Qu’est ce que la loi anti-fraude ?

Ayant pour but de lutter contre la fraude à la TVA et la dissimulation des recettes, elle ordonne l’utilisation d’un logiciel de caisse certifié, satisfaisant à des conditions d’inaltérabilité, de sécurisation, de conservation et d’archivage des données en vue du contrôle de l’administration fiscale. 

 

Qui est concerné par cette nouvelle obligation ?

Toute personne assujettie à la taxe sur la valeur ajoutée (TVA) 1 qui effectue des livraisons de biens et des prestations de services à destination de clients particuliers (ce sont des opérations qui ne donnent pas lieu à facturation conformément à l’article 289 du CGI).

 

Qu’est-ce qu’un logiciel ou système de caisse ?

Un logiciel ou système de caisse est un système informatique doté d’une fonctionnalité de caisse, laquelle consiste à mémoriser et à enregistrer extra-comptablement des paiements reçus (quel que soit le mode de paiement) en contrepartie d’une vente de marchandises ou de prestations de services.
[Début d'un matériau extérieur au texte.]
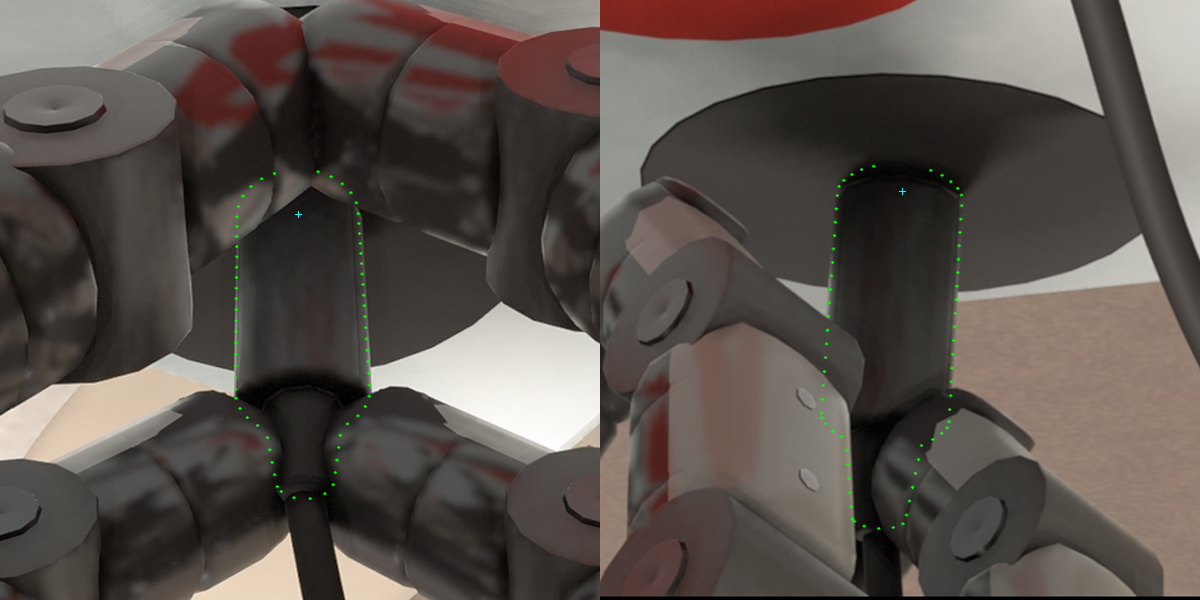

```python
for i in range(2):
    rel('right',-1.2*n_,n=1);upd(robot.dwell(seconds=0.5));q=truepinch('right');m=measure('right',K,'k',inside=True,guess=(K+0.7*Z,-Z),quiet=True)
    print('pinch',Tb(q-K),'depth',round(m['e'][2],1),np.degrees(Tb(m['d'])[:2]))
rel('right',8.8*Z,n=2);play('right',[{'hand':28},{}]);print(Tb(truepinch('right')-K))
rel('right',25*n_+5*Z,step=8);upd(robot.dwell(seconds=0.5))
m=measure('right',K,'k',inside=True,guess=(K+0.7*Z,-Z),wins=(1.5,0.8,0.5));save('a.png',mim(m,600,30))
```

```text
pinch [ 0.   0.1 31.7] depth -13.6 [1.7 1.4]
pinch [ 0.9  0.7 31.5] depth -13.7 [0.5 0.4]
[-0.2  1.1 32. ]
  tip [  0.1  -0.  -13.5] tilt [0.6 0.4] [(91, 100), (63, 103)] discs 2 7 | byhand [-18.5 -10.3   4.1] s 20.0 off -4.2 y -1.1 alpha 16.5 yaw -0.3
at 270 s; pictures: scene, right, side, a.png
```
Sont concernés, quels que soient leur déclinaison : solutions déployées au sein des entreprises ou accessibles en ligne (hébergées, en cloud, en Saas, etc.), solutions standard ou spécifiques ou logiciels libres / open source ou développées en interne.

Quelles sont les 4 exigences incontournables de cette obligation ?
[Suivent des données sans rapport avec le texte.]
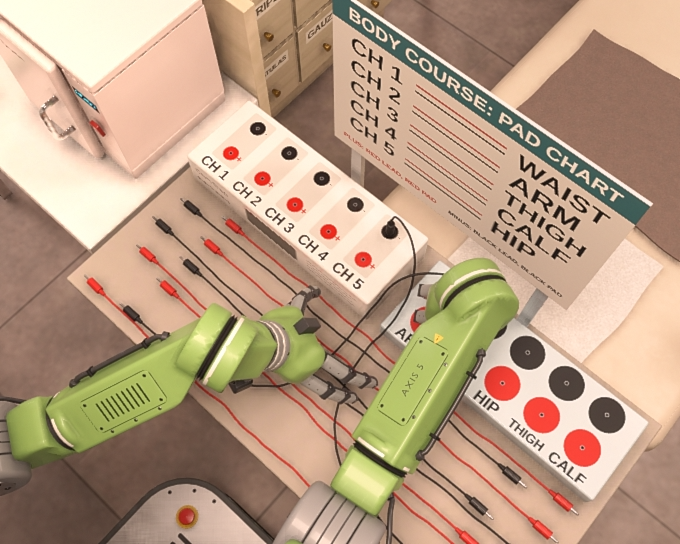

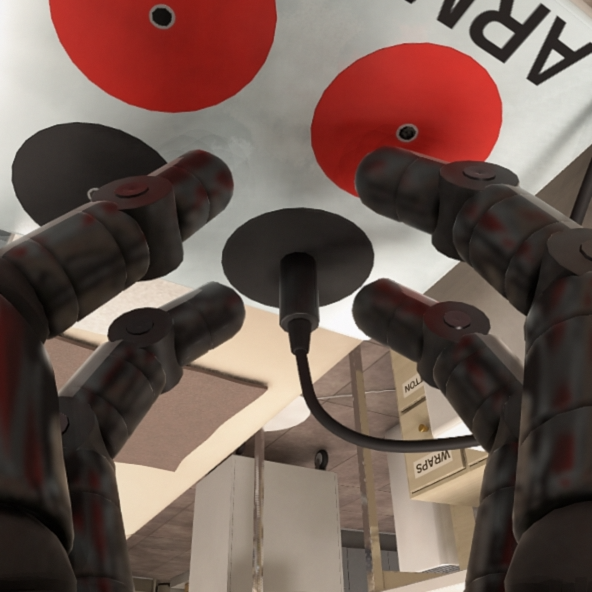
Pour s’assurer de la bonne conformité de vos solutions logicielles vis-à-vis des quatre grandes exigences de ce texte réglementaire visant à lutter contre la fraude à la TVA, vous devez disposer d’un certificat délivré par un organisme accrédité ou d’une attestation individuelle de l’éditeur. L’entreprise est tenue de présenter ce certificat ou cette attestation pour chacun des logiciels possédés et soumis à cette réglementation lors d’une demande de l’administration fiscale mais également à la demande des douanes.

 

Les 4 exigences sont les suivantes :

un   Inaltérabilité des données

deux   Sécurisation des données

trois   Conservation des données

quatre   Archivage des données

 

Quels sont les risques encourus pour une entreprise non équipée d’un  logiciel certifié?

En cas de contrôle de l’administration fiscal, une société sera sanctionnée par une amende d’un montant de 7 500 € si elle n’est pas en mesure d’attester de la conformité du logiciel utilisé ou de présenter un certificat. 

De plus, l’amende s’applique en fonction du nombre de logiciels non certifiés ou attestés. L’addition peut devenir non pas salée mais amère… En cas d’amende, vous avez 60 jours pour justifier de la conformité de votre logiciel, au risque de recevoir une seconde amende. 

Suite à cela, il faut faire très attention car vous serez systématiquement menacé par un redressement fiscal. 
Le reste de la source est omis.